Saturday, 23 May 2009

Feeding Tomatoes

Tomato Plants are heavy feeders when they are fruiting but will only require the minerals and nutrients that will already be found in new compost/soil.

This means that feeding tomatoes is unnecessary until the flowers set and small, pea size fruit appear.

An easy mistake to make, if you are new to growing tomatoes, is to give your small plants tomato food. This food is only for tomato plants when they are fruiting and may cause root damage.

If you want to give plants a boost before they begin to fruit I would recommend the following:

  • General purpose plant food such as miracle grow at half strength.
  • Liquid seaweed extract - a general tonic and very useful when transplanting.
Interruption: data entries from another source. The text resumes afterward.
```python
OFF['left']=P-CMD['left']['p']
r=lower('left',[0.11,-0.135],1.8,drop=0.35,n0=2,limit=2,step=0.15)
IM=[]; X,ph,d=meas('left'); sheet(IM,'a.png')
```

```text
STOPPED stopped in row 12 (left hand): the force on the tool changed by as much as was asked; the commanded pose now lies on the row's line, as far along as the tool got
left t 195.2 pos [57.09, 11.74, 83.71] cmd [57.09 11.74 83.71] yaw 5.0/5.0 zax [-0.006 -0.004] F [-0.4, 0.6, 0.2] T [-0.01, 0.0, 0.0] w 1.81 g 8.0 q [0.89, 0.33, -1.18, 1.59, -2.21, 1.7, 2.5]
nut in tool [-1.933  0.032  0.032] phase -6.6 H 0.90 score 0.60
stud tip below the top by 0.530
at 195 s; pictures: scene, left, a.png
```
There are other nutrients that may be given such as epsom salts (magnesium sulphate) and extra calcium (to help prevent blossom end rot). However, these should be given with care because sometimes too much of one mineral may prevent a plant absorbing another, especially if foliar feeding.

The thing is not to get too obsessed with feeding tomato plants (as I have done in the past) because if you do, you'll probably give them too much.
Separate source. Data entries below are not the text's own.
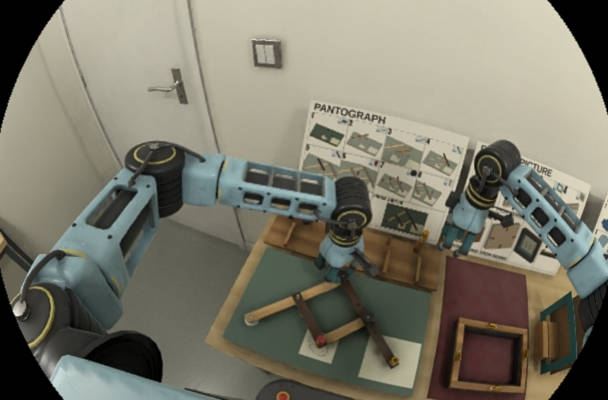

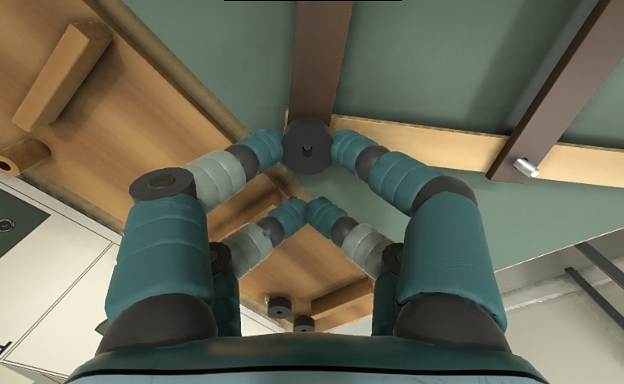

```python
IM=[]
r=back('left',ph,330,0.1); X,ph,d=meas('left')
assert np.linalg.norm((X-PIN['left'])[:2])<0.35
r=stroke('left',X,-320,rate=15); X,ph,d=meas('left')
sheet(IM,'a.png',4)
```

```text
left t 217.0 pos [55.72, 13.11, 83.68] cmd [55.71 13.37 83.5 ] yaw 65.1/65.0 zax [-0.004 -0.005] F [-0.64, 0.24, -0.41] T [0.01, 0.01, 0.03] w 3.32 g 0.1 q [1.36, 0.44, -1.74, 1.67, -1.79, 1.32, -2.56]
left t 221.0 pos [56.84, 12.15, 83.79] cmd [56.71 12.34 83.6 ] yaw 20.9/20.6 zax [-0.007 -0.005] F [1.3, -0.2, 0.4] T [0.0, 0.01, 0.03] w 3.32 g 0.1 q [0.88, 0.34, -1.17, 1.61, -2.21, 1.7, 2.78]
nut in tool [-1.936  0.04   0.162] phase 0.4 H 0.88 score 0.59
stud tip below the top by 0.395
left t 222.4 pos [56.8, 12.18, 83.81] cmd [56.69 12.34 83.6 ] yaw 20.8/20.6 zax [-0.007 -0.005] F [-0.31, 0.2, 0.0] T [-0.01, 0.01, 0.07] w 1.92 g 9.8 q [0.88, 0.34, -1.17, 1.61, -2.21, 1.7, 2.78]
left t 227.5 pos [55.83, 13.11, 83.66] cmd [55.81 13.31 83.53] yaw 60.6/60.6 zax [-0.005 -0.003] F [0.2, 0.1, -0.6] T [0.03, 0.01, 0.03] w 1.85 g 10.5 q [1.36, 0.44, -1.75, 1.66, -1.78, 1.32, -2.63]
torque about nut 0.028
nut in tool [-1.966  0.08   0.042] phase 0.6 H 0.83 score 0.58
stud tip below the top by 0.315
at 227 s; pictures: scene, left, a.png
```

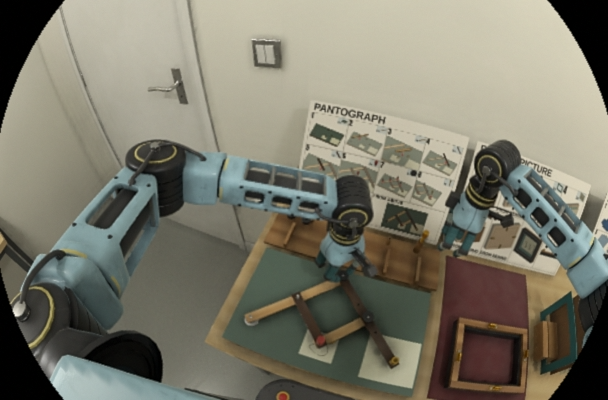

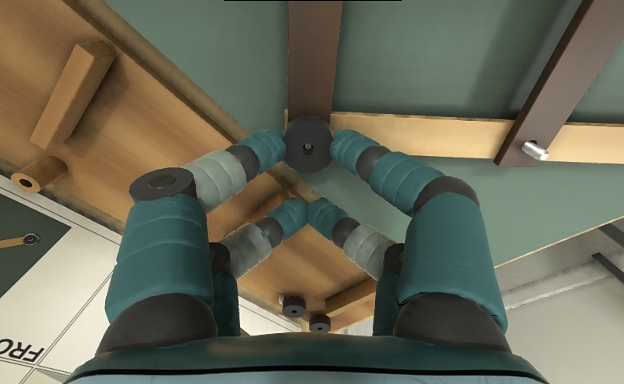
If plants have been transplanted into new compost or soil - within the last five weeks - they do not need to be fed.

When transplanting, a half strength feed with general purpose food is helpful (but not essential) because it helps the plants become established in their new home.

Give tomato food (only) when plants start to fruit - little and often is the best way. Professional growers usually feed at every watering, at a reduced strength, so plants alway have access to food.